Published on March 30, 2009 at 5:43 AM · No Comments

Scientists and health officials are increasing efforts to curb a drug-resistant malaria strain along the Thai-Cambodian border that is becoming increasingly resistant to artemisinin, an ingredient in artemisinin-based combination therapies, IRIN News reports.

The Bill & Melinda Gates Foundation recently awarded a $22.5 million grant to the World Health Organization to help control the spread of drug-resistant malaria in the region.

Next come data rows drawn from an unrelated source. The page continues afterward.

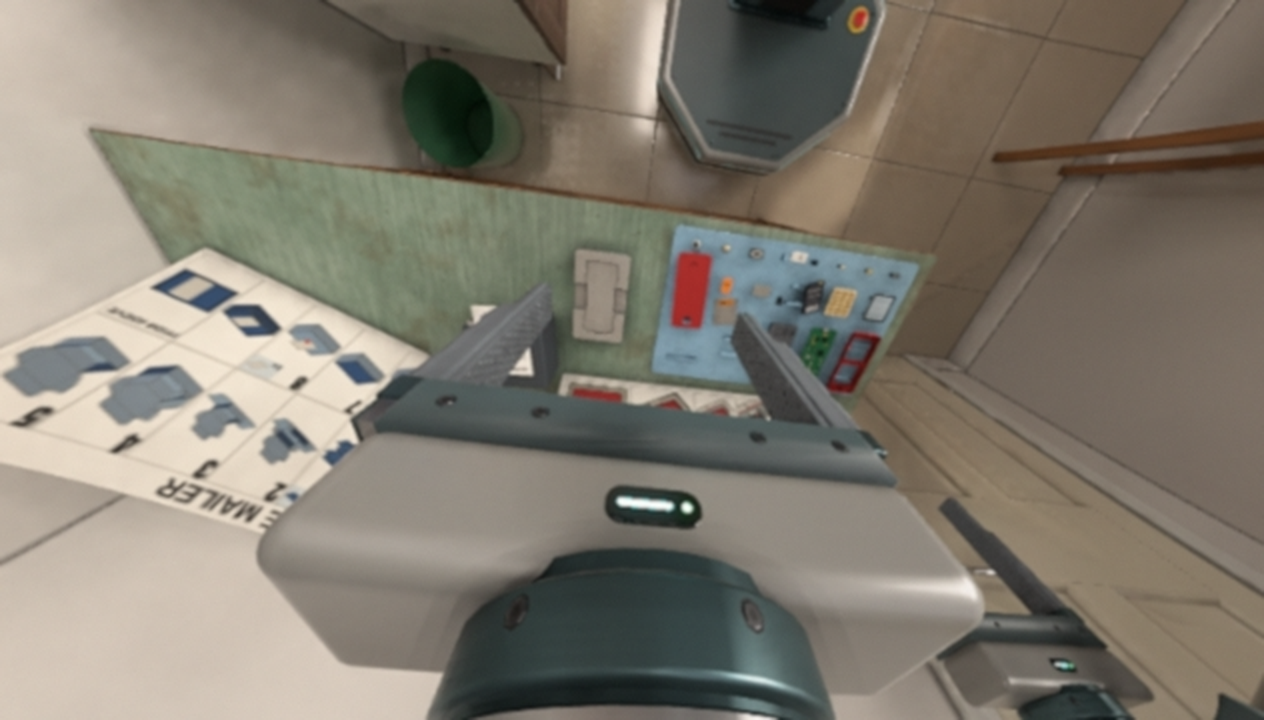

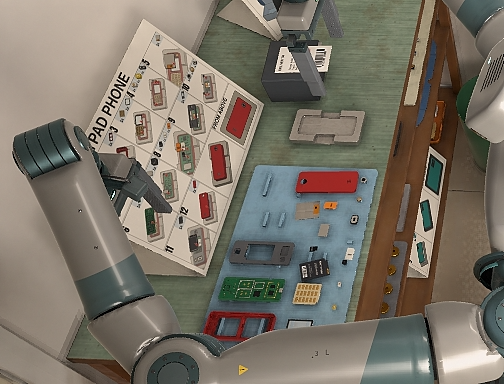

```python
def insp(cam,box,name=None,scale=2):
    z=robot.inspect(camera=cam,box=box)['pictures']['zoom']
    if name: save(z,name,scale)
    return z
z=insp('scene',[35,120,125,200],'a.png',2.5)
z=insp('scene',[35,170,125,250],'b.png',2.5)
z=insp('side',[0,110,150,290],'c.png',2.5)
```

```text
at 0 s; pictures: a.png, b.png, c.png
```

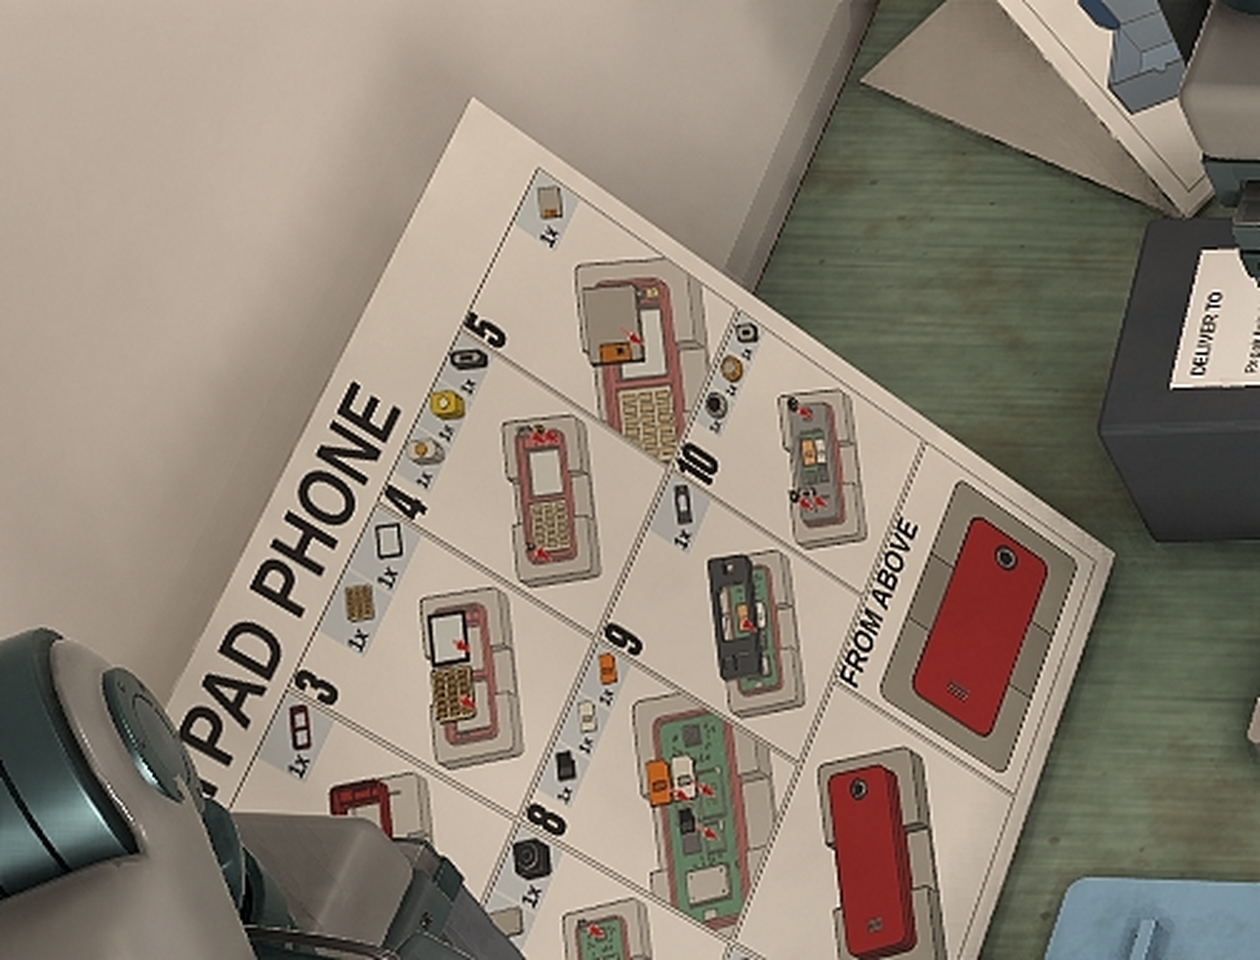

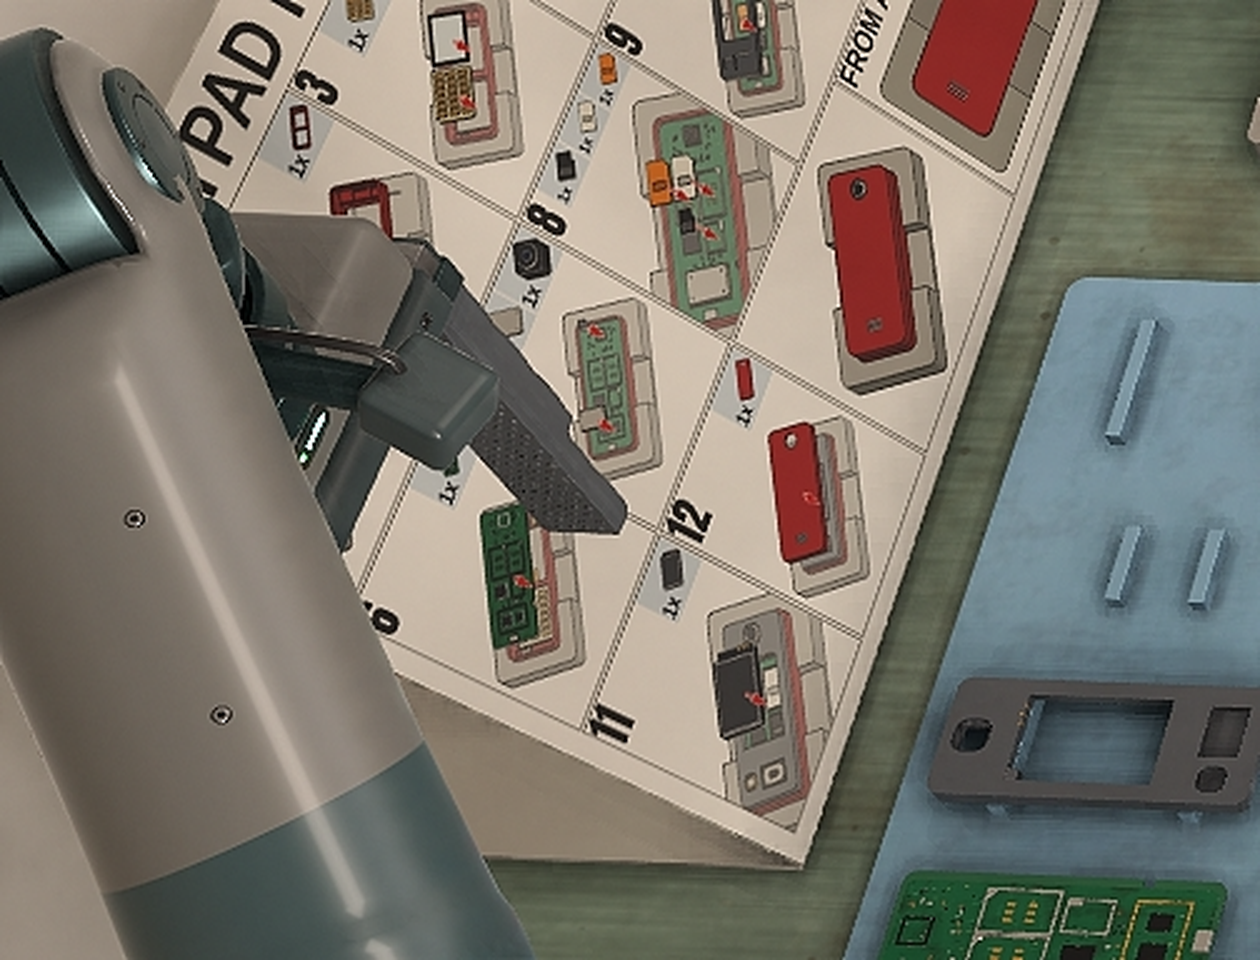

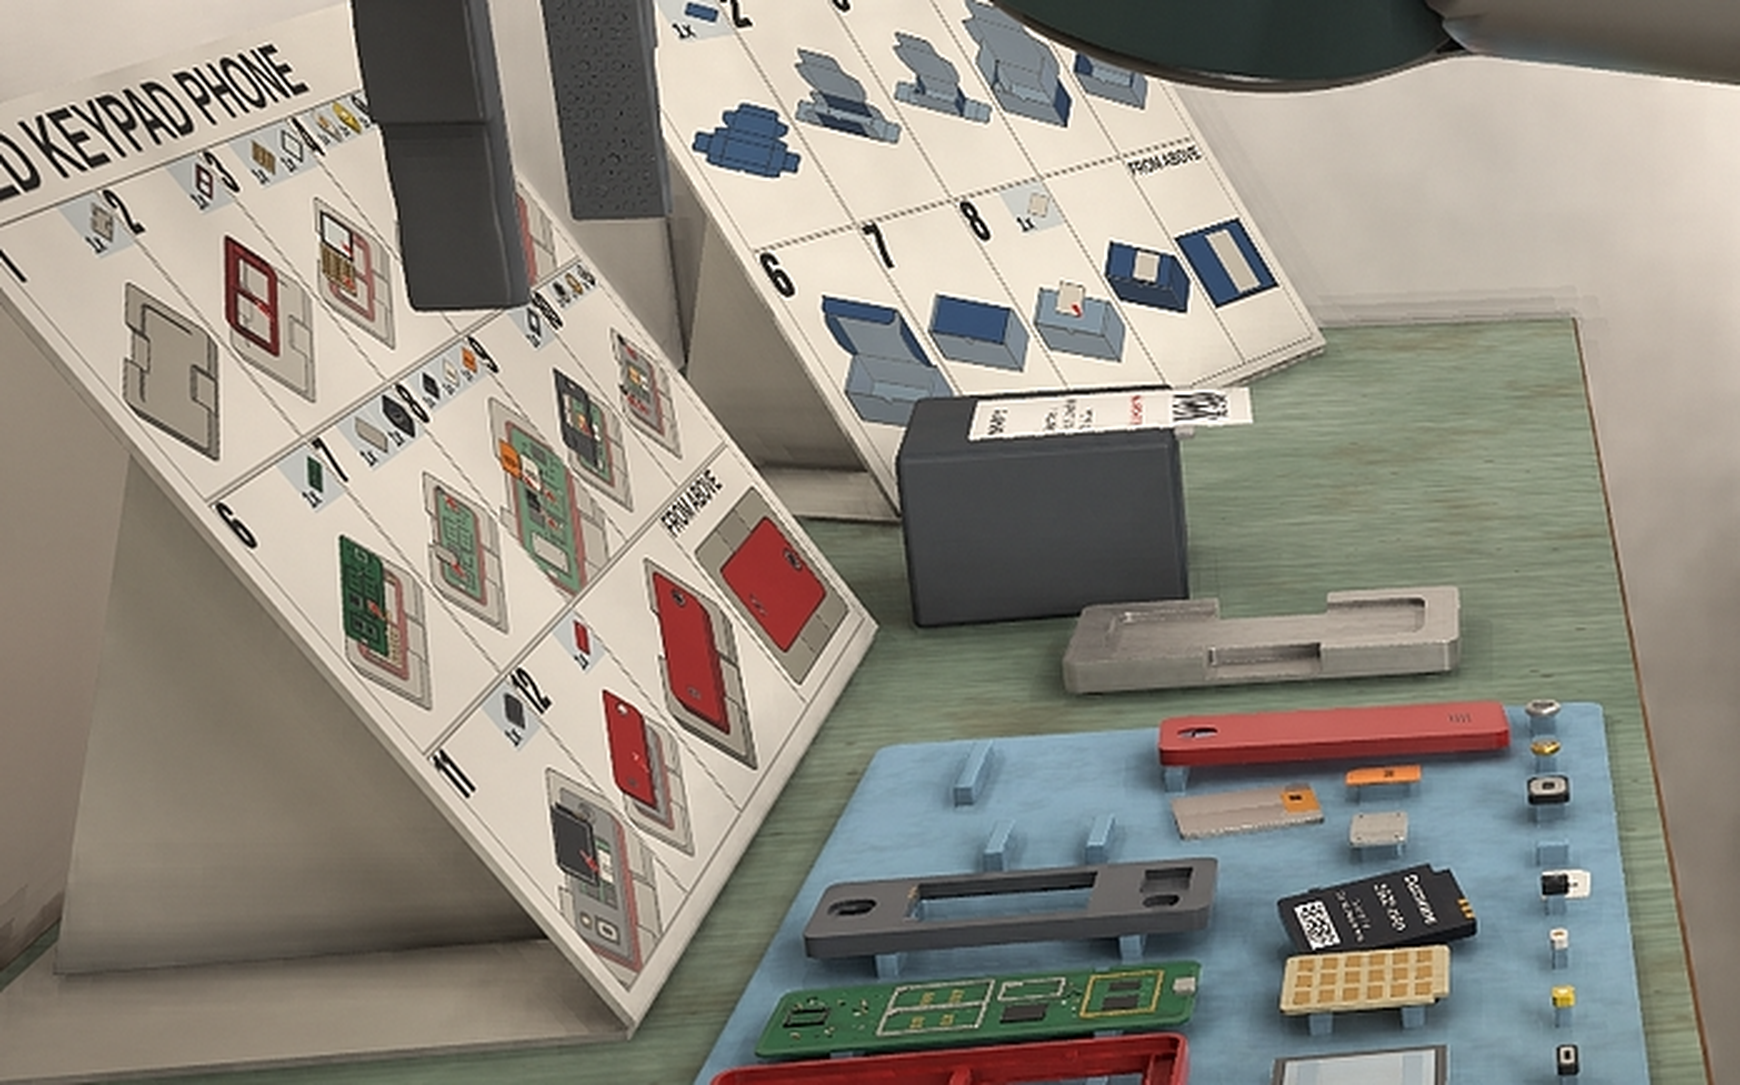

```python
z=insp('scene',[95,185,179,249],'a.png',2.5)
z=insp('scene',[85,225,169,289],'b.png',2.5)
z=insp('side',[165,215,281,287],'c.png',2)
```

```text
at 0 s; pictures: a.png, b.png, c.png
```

The Wellcome Trust-Mahidol University-Oxford Tropical Medicine Research Program, or MORU, is working to determine the "biological basis" for the increasing drug resistance, Arjen Dondorp, deputy director of MORU, said. Health officials and nongovernmental organizations in Cambodia and Thailand also are increasing efforts to address drug-resistant malaria. The Thai government has established 500 malaria clinics and created a national task force to address the situation. In addition, Thailand has 460 malaria posts supported by the Global Fund To Fight AIDS, Tuberculosis and Malaria where local residents are trained to detect malaria and provide treatment, Wichai Satimai, director of the vectorborne disease bureau at the Thai Ministry of Public Health, said. Authorities also are increasing efforts to prevent sales of counterfeit malaria drugs, IRIN News reports.

Wichai said that the "pattern of resistance is mostly from the east next to Cambodia, to the west, next to Myanmar," adding that health officials are "quite worried about the control measures in nearby countries." Eva-Maria Christophel, a WHO medical officer in the Western Pacific region, said, "To prevent the spread of this (parasite), we need to be fast." Dondorp added, "It's sort of a time bomb, so you never know when the parasite is going to escape from western Cambodia and spread to the rest of the world" (IRIN News, 3/26).